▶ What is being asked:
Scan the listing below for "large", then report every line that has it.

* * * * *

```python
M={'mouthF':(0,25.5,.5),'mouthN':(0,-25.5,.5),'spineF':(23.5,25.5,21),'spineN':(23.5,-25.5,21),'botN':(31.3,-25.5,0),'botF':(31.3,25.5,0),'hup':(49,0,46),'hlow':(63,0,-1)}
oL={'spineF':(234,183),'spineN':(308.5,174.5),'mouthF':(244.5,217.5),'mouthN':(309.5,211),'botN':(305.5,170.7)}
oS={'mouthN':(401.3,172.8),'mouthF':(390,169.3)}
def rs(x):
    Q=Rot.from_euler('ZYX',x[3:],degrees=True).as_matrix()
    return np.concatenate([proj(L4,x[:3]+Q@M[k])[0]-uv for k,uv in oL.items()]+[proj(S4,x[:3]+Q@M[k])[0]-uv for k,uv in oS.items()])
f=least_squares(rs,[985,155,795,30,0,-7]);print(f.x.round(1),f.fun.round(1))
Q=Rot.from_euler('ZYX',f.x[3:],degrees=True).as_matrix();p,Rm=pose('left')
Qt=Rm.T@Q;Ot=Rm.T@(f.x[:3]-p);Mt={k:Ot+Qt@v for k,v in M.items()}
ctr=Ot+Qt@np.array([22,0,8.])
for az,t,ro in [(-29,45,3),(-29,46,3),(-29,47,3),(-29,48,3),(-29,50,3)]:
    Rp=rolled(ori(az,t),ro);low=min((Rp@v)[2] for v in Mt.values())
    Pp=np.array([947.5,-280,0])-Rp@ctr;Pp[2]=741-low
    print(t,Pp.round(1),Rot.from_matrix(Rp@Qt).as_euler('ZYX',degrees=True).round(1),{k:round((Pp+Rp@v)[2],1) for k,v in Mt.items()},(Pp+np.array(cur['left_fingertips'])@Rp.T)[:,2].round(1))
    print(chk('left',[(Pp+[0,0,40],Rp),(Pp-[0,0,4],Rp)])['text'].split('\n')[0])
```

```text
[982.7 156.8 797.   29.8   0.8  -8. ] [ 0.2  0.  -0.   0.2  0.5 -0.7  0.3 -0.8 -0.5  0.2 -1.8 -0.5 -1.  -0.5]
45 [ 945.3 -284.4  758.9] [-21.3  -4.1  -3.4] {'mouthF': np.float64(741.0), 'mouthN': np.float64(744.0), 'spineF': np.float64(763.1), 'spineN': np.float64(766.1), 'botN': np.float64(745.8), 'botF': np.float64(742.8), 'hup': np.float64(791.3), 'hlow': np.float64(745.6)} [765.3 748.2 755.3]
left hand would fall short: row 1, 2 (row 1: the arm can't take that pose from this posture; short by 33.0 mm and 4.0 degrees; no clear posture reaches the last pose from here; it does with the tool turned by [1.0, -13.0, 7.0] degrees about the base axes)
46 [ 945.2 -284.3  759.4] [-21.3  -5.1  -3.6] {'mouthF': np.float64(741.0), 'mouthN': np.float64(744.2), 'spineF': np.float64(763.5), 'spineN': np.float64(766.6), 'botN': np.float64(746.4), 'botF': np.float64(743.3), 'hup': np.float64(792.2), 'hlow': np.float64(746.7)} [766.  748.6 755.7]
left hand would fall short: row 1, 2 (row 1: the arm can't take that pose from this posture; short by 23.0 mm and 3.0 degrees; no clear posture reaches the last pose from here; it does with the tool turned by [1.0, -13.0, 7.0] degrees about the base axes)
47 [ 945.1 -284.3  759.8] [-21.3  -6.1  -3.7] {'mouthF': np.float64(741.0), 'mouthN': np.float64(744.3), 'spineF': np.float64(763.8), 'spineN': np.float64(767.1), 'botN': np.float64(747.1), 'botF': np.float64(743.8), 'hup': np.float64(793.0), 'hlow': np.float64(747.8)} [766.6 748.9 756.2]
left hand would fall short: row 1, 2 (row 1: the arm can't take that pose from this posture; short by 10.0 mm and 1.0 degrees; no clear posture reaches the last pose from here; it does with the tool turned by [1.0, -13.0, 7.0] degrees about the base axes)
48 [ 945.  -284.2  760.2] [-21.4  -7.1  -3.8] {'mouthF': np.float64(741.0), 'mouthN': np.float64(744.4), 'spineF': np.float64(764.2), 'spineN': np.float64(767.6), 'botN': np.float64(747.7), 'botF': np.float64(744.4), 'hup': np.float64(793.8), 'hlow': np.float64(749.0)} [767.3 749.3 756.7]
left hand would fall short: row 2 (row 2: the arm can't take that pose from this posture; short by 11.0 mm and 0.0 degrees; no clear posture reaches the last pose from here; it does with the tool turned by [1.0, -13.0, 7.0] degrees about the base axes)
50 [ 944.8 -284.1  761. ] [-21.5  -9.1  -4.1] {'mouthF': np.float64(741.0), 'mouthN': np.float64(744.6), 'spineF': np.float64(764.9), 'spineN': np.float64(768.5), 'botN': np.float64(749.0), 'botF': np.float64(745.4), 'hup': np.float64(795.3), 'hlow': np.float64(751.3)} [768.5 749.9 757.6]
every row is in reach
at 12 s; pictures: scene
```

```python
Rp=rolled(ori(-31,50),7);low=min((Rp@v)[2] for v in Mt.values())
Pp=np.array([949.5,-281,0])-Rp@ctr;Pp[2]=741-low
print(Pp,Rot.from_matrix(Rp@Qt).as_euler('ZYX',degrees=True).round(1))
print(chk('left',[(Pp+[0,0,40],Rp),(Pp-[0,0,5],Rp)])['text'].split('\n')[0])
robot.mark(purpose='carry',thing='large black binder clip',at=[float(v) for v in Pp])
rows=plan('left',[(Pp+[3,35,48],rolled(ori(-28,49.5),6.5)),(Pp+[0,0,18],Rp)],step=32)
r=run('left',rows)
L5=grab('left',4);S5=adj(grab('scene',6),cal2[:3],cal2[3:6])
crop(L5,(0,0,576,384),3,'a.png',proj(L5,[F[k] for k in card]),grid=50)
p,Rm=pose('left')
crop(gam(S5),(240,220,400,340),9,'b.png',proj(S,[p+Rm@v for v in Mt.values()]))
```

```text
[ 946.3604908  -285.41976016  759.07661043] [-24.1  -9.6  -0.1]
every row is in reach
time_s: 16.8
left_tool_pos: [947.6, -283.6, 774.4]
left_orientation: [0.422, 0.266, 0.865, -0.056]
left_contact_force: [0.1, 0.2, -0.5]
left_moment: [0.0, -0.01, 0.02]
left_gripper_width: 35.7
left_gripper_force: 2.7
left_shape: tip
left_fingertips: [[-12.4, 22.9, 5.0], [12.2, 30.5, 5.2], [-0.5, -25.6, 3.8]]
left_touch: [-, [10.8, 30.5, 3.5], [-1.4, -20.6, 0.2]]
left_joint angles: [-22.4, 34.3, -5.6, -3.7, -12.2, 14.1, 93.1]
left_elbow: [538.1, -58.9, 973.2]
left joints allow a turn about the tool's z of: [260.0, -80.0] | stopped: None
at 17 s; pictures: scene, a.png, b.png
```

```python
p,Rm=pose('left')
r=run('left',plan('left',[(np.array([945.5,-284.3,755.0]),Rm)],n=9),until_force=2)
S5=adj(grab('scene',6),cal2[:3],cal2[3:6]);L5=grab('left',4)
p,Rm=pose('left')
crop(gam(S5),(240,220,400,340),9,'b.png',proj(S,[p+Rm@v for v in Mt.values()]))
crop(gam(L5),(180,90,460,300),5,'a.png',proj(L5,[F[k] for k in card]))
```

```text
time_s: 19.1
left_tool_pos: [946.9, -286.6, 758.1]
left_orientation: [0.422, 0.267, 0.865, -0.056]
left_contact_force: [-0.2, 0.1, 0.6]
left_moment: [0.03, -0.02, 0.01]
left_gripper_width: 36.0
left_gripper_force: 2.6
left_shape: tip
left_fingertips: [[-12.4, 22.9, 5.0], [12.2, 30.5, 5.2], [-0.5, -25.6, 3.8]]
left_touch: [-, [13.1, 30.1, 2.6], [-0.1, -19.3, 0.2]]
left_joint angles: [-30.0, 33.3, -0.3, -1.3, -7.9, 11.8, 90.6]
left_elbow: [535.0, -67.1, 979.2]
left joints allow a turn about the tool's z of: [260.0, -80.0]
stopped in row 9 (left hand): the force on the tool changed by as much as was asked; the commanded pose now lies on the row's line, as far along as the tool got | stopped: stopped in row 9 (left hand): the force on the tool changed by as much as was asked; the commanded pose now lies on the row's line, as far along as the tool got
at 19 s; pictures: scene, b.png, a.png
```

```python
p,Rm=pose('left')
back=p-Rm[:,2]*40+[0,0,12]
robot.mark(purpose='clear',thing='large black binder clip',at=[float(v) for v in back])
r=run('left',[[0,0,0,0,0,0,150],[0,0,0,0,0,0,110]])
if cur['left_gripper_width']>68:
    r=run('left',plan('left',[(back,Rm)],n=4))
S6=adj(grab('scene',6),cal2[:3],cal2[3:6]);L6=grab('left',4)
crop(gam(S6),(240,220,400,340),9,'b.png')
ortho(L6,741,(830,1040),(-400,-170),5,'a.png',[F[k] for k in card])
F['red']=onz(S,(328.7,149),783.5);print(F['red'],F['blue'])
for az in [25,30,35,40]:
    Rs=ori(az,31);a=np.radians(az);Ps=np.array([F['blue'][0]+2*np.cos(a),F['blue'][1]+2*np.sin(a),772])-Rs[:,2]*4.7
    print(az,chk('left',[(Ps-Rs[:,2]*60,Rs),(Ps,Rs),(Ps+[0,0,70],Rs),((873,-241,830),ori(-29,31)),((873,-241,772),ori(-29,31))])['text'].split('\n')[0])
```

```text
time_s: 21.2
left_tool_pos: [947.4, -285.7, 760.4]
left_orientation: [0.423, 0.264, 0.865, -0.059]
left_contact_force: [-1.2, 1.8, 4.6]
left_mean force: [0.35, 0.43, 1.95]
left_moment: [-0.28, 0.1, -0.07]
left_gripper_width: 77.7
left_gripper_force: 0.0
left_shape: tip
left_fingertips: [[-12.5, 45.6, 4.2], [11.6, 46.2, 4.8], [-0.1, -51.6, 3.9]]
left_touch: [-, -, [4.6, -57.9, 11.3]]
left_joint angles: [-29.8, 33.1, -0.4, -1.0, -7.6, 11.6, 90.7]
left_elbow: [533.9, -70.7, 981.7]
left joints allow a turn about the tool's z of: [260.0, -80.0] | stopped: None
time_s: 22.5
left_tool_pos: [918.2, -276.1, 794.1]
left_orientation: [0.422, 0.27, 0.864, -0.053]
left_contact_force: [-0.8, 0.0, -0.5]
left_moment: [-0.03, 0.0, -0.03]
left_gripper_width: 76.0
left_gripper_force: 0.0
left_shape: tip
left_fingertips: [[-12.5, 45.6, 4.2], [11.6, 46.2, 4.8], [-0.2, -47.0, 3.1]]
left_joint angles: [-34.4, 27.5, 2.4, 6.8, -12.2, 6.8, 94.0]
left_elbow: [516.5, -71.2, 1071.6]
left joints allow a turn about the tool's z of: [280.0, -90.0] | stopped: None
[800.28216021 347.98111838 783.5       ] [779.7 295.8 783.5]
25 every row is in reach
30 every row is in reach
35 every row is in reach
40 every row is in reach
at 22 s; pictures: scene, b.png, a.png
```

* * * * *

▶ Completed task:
robot.mark(purpose='carry',thing='large black binder clip',at=[float(v) for v in Pp])
robot.mark(purpose='clear',thing='large black binder clip',at=[float(v) for v in back])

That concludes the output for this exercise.